Banco de Portugal antecipa que idade da reforma aumente 3 anos até 2070
12 de jun. de 2019, 16:57
— Lusa/AO Online
“Admitindo
a manutenção das regras em vigor, e recorrendo às projeções
demográficas do Eurostat (EUROPOP2015), nomeadamente para a evolução dos
ganhos de esperança média de vida aos 65 anos para Portugal, é possível
projetar a tendência para a evolução futura da idade de passagem à
reforma”, indica o Banco de Portugal (BdP) no Boletim Económico de
junho, hoje divulgado. A instituição
liderada por Carlos Costa antecipa que, “com base nestas hipóteses, os
cerca de cinco anos de ganhos médios de longevidade projetados entre
2018 e 2070 traduzem-se num aumento da idade normal de reforma de três
anos nesse horizonte”.No tema em destaque
do Boletim Económico de junho, intitulado “As alterações demográficas e a
oferta de trabalho em Portugal”, o banco central recorda que para 2019 e
2020 a idade normal de acesso à pensão de velhice está definida em 66
anos e cinco meses.No boletim hoje
divulgado, o BdP salienta que “a estabilização e transparência do
enquadramento legal dos sistemas de pensões será crucial para os
indivíduos tomarem as suas decisões de consumo e poupança de forma
informada, com vista a assegurarem um rendimento adequado após a
passagem à reforma”.A instituição indica
que, “conjugando as tendências demográficas com as projeções da Comissão
Europeia para as taxas de atividade, prevê-se no longo prazo uma
diminuição da população ativa (dos 15 aos 64 anos) muito acentuada em
Portugal, não obstante a trajetória de aumento da taxa de atividade
acima da média da União Europeia nas próximas duas décadas”. Para
o banco central, o aumento previsto para a taxa de atividade em
Portugal resulta, sobretudo, da convergência da taxa de atividade das
mulheres para a dos homens durante aquele horizonte temporal, sendo que,
no caso dos homens, as previsões apontam para uma relativa
estabilização.

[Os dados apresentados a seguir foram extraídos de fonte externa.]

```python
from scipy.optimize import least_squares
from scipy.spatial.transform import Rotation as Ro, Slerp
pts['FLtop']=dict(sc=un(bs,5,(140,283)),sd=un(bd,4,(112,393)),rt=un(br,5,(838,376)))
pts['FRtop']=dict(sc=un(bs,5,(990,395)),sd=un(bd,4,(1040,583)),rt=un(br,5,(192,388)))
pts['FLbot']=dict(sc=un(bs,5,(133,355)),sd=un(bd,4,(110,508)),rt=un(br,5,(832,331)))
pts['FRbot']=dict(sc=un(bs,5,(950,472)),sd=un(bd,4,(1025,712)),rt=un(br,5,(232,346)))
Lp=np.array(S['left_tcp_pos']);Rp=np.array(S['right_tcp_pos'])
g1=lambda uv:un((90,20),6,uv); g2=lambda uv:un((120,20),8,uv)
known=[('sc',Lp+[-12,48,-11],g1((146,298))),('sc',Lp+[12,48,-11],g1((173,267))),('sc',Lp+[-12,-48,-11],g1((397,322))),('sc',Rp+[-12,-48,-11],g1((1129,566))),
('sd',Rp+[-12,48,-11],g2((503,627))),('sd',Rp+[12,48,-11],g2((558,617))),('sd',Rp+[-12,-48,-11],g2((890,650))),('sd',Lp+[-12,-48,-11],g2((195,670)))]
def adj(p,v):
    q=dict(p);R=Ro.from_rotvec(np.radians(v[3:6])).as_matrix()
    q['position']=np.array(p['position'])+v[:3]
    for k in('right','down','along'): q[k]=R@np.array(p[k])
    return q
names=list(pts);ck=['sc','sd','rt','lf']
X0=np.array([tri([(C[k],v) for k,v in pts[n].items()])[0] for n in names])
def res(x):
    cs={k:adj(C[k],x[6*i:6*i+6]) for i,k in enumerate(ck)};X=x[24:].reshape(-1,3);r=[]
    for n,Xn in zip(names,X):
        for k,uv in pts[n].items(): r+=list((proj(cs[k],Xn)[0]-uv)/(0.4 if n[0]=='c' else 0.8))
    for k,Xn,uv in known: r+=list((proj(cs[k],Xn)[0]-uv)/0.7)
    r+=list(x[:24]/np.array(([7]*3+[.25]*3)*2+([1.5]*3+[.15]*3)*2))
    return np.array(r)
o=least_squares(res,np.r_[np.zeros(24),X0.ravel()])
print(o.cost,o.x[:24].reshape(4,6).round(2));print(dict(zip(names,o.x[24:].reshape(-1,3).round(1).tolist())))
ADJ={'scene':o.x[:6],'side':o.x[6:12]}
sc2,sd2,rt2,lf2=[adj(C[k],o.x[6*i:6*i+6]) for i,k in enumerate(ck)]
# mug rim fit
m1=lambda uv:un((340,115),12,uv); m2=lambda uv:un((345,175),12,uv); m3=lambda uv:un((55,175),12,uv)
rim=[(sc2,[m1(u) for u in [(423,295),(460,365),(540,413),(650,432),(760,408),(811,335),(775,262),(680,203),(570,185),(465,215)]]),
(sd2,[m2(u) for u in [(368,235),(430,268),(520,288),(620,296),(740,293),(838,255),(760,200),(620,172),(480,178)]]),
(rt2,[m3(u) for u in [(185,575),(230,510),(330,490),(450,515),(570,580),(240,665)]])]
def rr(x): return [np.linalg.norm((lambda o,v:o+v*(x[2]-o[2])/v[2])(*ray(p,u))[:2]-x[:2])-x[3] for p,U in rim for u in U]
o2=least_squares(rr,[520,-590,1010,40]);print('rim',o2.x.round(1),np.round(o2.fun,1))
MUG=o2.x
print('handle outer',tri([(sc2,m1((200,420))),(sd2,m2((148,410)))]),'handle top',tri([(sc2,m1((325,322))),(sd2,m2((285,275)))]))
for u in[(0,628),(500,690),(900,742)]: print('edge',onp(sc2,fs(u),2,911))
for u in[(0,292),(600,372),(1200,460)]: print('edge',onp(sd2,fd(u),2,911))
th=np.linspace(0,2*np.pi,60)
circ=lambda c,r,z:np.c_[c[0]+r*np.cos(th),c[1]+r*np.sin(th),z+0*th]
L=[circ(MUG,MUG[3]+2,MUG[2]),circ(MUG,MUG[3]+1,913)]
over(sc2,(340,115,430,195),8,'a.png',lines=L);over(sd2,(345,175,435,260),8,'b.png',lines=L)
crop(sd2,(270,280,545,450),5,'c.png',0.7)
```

O BdP indica ainda que a
convergência está projetada para os vários escalões etários, mas de
forma mais acentuada no escalão acima dos 55 anos. O
banco central salienta que a redução e envelhecimento da população
residente limitam o potencial de crescimento da oferta de trabalho e
acrescenta que, “no curto prazo, as limitações na oferta de trabalho e a
dinâmica da procura são suscetíveis de aumentar a pressão sobre os
salários”.O BdP recorda também que os dois
últimos anos testemunharam uma aceleração dos salários em Portugal, com
as remunerações por trabalhador no conjunto da economia a crescerem
1,6% em 2017 e 2,2% em 2018.Mas, a
instituição liderada por Carlos Costa adianta que a tendência de
envelhecimento e o aumento do nível médio das qualificações são duas
características da população ativa que operam em sentidos inversos para
explicar evoluções futuras do produto em Portugal.